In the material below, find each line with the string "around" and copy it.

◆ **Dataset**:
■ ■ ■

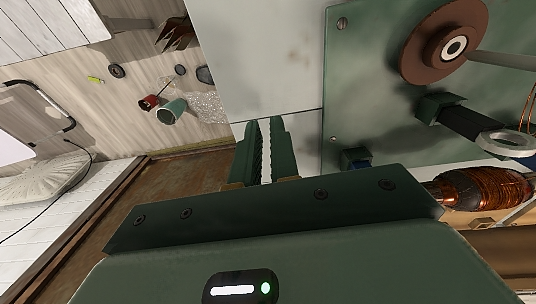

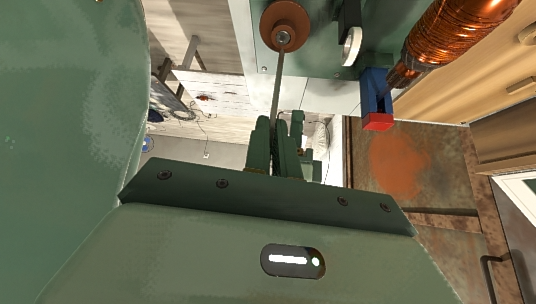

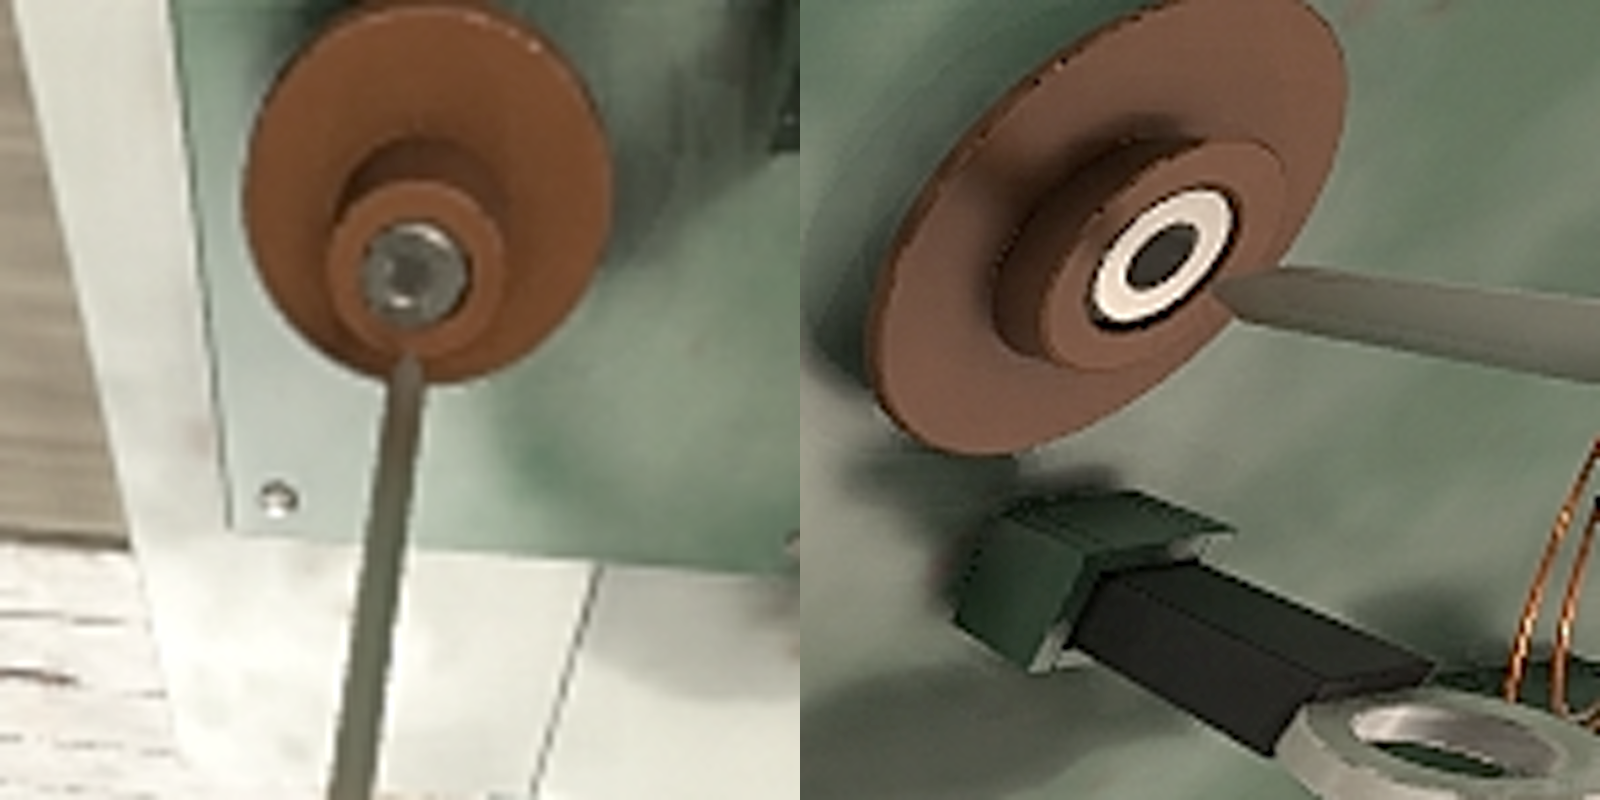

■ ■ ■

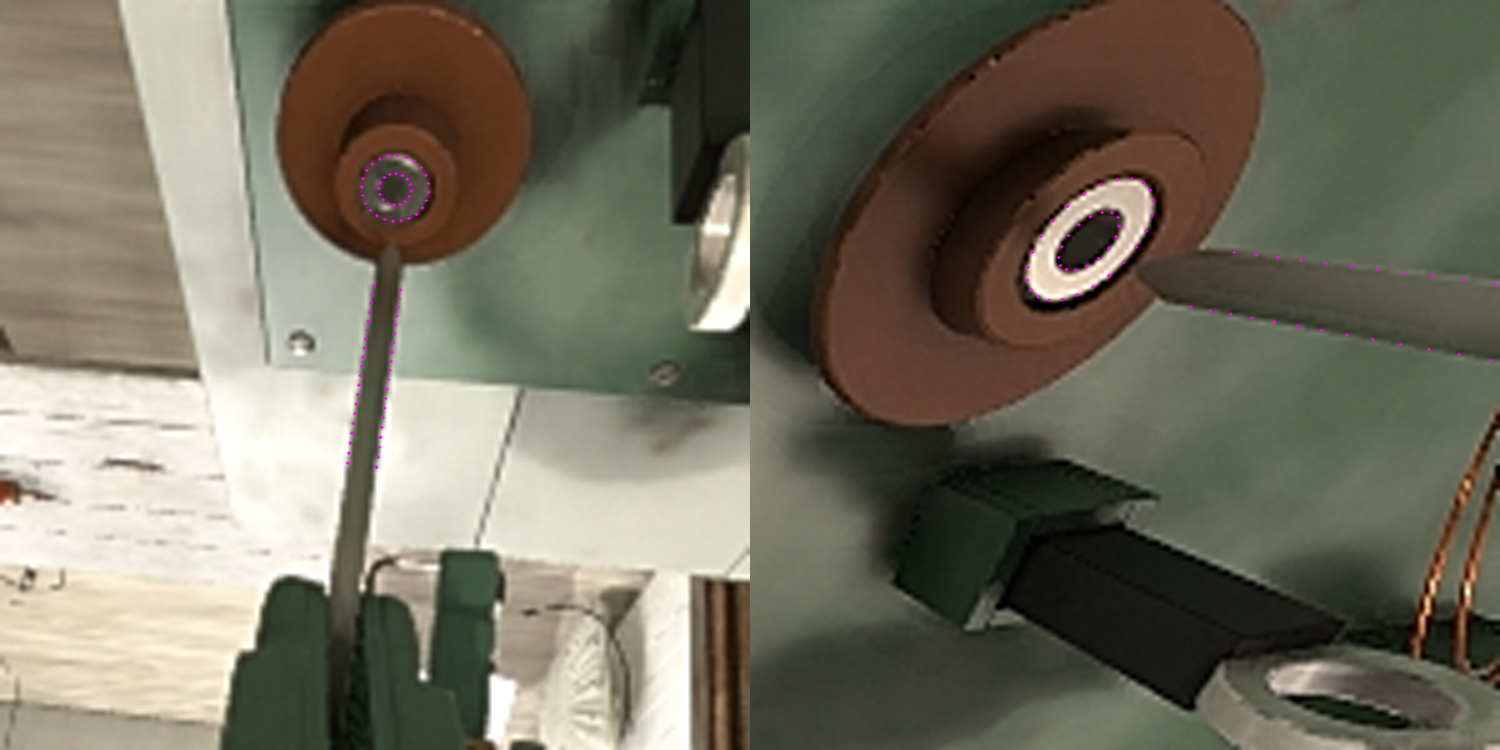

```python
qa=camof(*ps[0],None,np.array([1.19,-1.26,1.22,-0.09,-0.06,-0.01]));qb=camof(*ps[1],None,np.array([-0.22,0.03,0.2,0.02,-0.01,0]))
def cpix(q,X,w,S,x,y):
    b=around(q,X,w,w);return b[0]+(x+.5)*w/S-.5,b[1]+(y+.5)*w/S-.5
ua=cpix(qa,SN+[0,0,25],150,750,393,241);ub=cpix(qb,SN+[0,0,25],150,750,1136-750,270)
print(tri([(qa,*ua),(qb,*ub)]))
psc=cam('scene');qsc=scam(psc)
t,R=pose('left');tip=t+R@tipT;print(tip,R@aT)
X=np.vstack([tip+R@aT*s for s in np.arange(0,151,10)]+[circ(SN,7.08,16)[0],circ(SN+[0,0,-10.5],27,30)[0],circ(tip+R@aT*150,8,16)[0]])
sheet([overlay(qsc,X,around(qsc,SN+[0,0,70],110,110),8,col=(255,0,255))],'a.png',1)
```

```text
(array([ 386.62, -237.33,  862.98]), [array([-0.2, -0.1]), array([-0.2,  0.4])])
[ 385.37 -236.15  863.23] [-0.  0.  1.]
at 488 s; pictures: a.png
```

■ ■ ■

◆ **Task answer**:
    b=around(q,X,w,w);return b[0]+(x+.5)*w/S-.5,b[1]+(y+.5)*w/S-.5
sheet([overlay(qsc,X,around(qsc,SN+[0,0,70],110,110),8,col=(255,0,255))],'a.png',1)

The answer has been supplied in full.